Posté par diaconos le 5 novembre 2020

Il y aura de la joie dans le ciel pour un seul pécheur qui se convertit dans comportements psalm23

# La parabole de la brebis égarée, dite aussi « parabole du bon berger » ou encore « du bon pasteur » », attribuée à Jésus de Nazareth, se retrouve dans deux évangiles canoniques du Nouveau Testament. Elle est rapportée par Matthieu (Mt 18,12-13) et Luc (Lc 15,3-7). On la trouve aussi dans l’Évangile apocryphe de Thomas, logion 107. De possibles parallèles dans l’Ancien Testament sont Ez 34,6, 12 et Ps 119,176 .La parabole a donné lieu à une expression, la « brebis égarée », désignant, à l’instar du « fils prodigue » dans une parabole qui suit peu après dans Luc, la personne qui s’égare moralement, ou, toujours dans Luc, de la drachme perdue. Les deux premières paraboles, et parfois les trois, servent de base dans les considérations que développent les théologiens et prédicateurs sur la nécessité d’aller chercher la brebis égarée pour la faire rentrer dans le troupeau, quand on considère l’égarement involontaire, ou d’accueillir avec grâce le pécheur repenti, dans le cas de l’égarement volontaire.

De l’Évangile de Jésus Christ selon saint Luc

En ce temps-là, les publicains et les pécheurs venaient tous à Jésus pour l’écouter.
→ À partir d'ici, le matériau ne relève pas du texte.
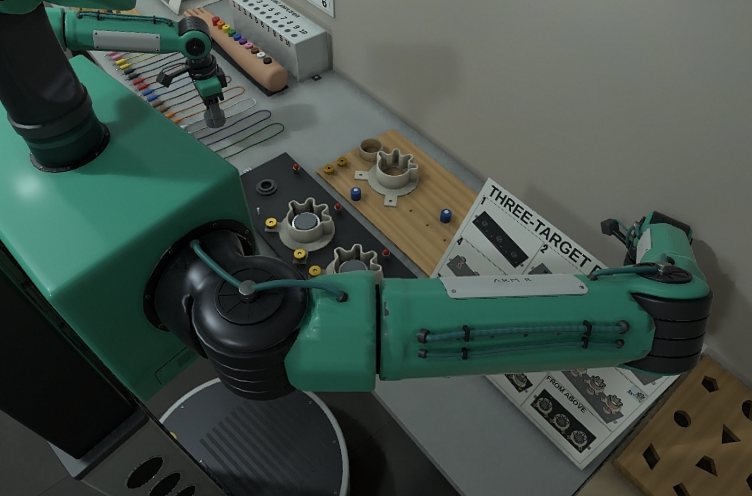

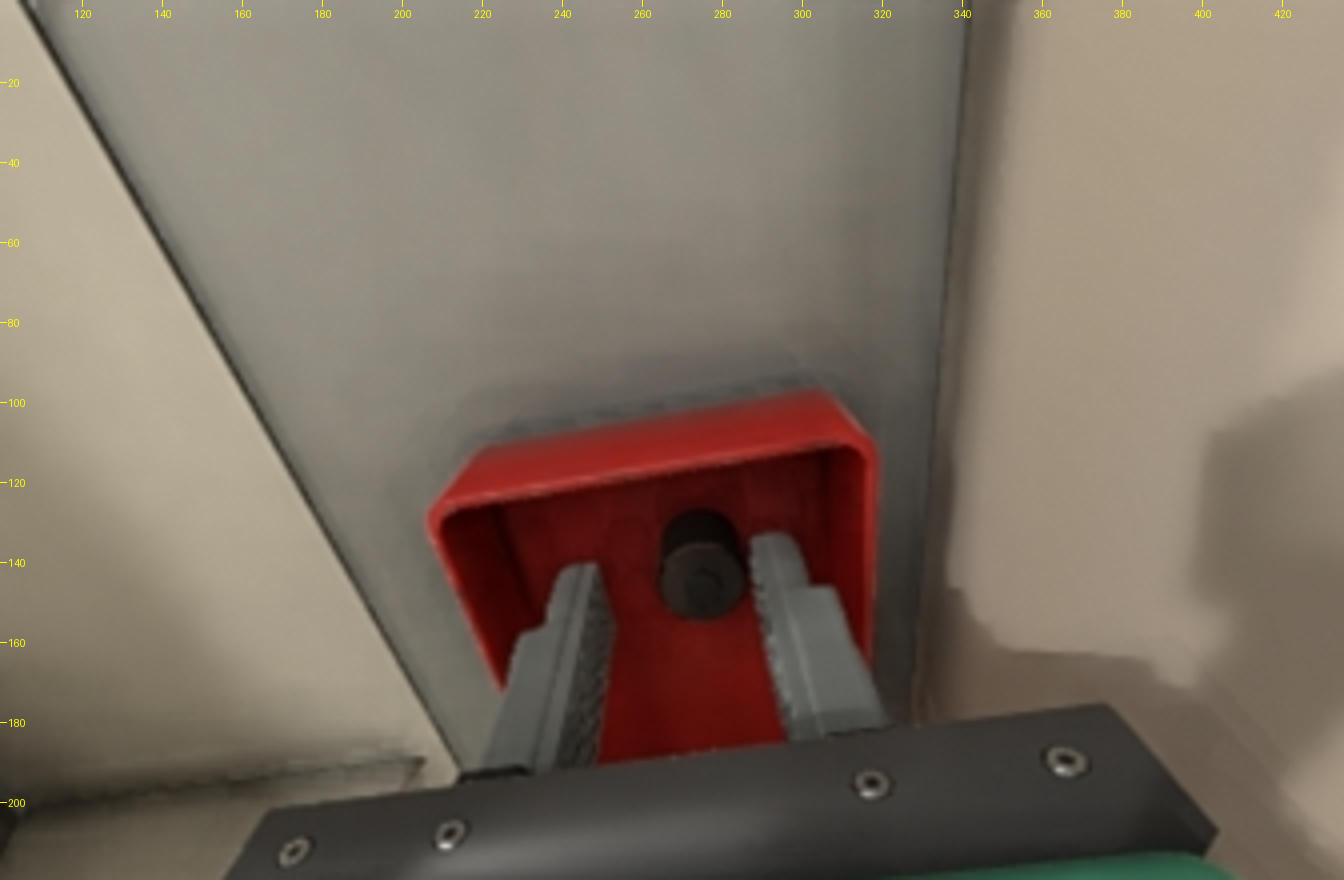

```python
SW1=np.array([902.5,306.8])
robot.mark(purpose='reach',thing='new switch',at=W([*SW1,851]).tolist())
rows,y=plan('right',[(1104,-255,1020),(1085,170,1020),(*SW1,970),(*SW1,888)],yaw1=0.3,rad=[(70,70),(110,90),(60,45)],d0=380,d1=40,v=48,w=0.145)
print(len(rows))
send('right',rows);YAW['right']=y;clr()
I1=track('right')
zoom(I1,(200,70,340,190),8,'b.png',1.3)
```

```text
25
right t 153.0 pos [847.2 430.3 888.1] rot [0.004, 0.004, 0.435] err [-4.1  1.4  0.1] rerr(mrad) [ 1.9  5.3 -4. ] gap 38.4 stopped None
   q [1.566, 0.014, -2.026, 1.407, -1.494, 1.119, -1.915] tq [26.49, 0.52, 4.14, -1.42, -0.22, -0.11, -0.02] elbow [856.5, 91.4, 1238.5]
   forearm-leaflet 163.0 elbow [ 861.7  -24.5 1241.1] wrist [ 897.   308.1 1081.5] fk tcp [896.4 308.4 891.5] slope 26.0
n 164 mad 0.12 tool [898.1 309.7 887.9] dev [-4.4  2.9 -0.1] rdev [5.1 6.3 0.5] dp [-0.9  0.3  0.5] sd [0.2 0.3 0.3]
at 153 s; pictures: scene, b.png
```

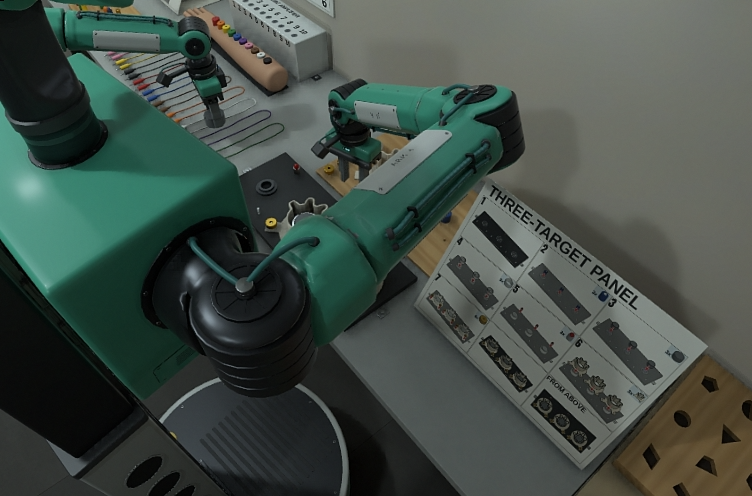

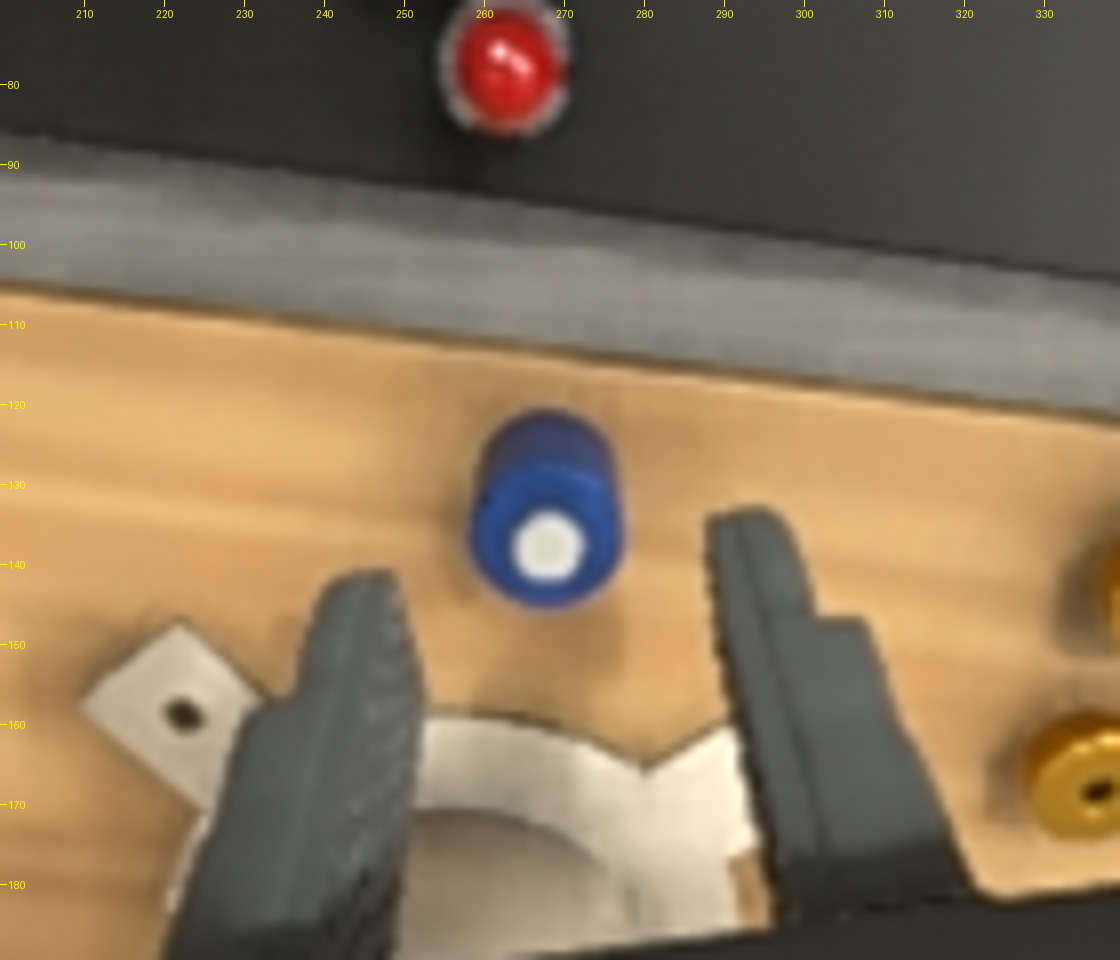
Les pharisiens et les scribes récriminaient contre lui : « Cet homme fait bon accueil aux pécheurs, et il mange avec eux ! » Alors Jésus leur dit cette parabole : « Si l’un de vous a cent brebis et qu’il en perd une, n’abandonne-t-il pas les 99 autres dans le désert pour aller chercher celle qui est perdue, jusqu’à ce qu’il la retrouve ?
Quand il l’a retrouvée, il la prend sur ses épaules, tout joyeux,     et, de retour chez lui, il rassemble ses amis et ses voisins pour leur dire : “Réjouissez-vous avec moi, car j’ai retrouvé ma brebis, celle qui était perdue !”
Je vous le dis : C’est ainsi qu’il y aura de la joie dans le ciel pour un seul pécheur qui se convertit, plus que pour 99 justes qui n’ont pas besoin de conversion.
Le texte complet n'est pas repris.